The movie was premiered at SITGES Film FEST last year. The main actors are unknown but Ingrid García-Jonsson (SWEET HOME). This is the first drawback we deal with. To tell you the truth the main characters, whose acting is far from good, are annoying and plain.  They make no sense at all, and you really want them to be killed, instantly. The funny thing was seeing Armando de Razza —Cavan from The Day of the Beast— playing the detective and Cosimo Fusco— a legendary actor for detective and horror stories aficionados.

In the story, we are set in the iconic city of Venice, where inhabitants are sick and tired of tourism and the damage and inconveniences it causes to the city.  That’s why a disturbing man emerges from nothing and takes his own vendetta. Even though many tourists are being killed or missing nobody seems to notice and only a group of friends start to worry when one of them disappears in strange circumstances. Can someone explain the importance or the purpose of including the police in the narrative?

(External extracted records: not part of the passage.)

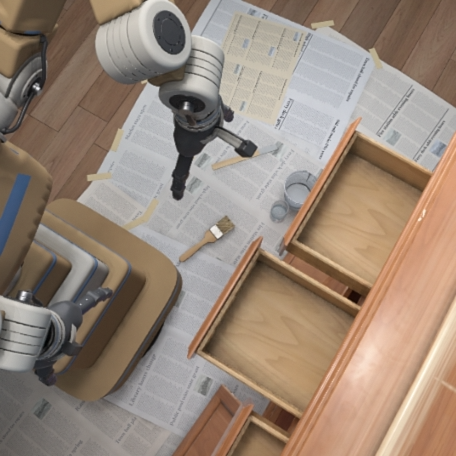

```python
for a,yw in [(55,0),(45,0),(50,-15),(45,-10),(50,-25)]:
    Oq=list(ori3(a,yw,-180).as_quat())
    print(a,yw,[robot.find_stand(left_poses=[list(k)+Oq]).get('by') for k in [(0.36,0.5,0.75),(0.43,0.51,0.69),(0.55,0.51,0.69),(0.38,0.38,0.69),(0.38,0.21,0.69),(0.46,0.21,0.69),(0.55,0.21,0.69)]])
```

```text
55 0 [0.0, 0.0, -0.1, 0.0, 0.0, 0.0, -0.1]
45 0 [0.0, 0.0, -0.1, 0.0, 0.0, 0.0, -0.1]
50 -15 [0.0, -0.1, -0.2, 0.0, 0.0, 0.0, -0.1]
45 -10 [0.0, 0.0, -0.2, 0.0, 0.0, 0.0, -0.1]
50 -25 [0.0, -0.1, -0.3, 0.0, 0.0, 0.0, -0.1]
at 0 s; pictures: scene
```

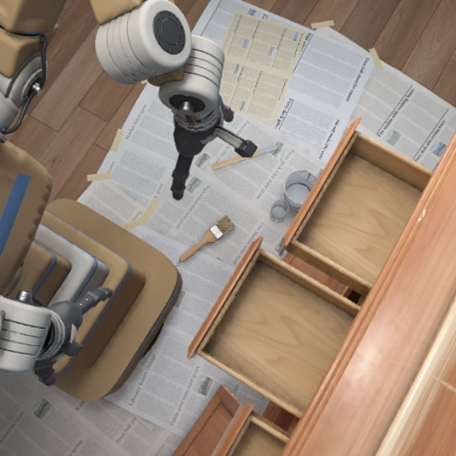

I mean, apart from being a kind of tribute to Gialli, making no sense as this flick is based on slasher codes…

So to speak, the flick pretends to be a hybrid between the Giallo and slasher, but its main intention is not clear at all. There is no mystery, thrilling or jigsaw to be guessed as in these, but just killing. As the movie goes on, you lost interest in what is happening next. Also, let me say that no random fury is seen, just kind of madness on the killer.

Besides, it does not seem like a work by de la Iglesia. It lacks all the sense of humor and the acid vision of traditions we can find in most of his works. He tried to be so serious and so naughty and at the same time, make a movie out of his Spanish portrait of life and I felt it had no sense at all. I may say that in some moments I thought I was watching TUNO NEGRO aka Black Serenade’s second part. From the time we get to the explanatory end we are so bored that we do not care about the killer’s background and motivation anymore. Also, this is an attempt of giving a poetic trace to a movie that since the very beginning has been nothing but a b-flick.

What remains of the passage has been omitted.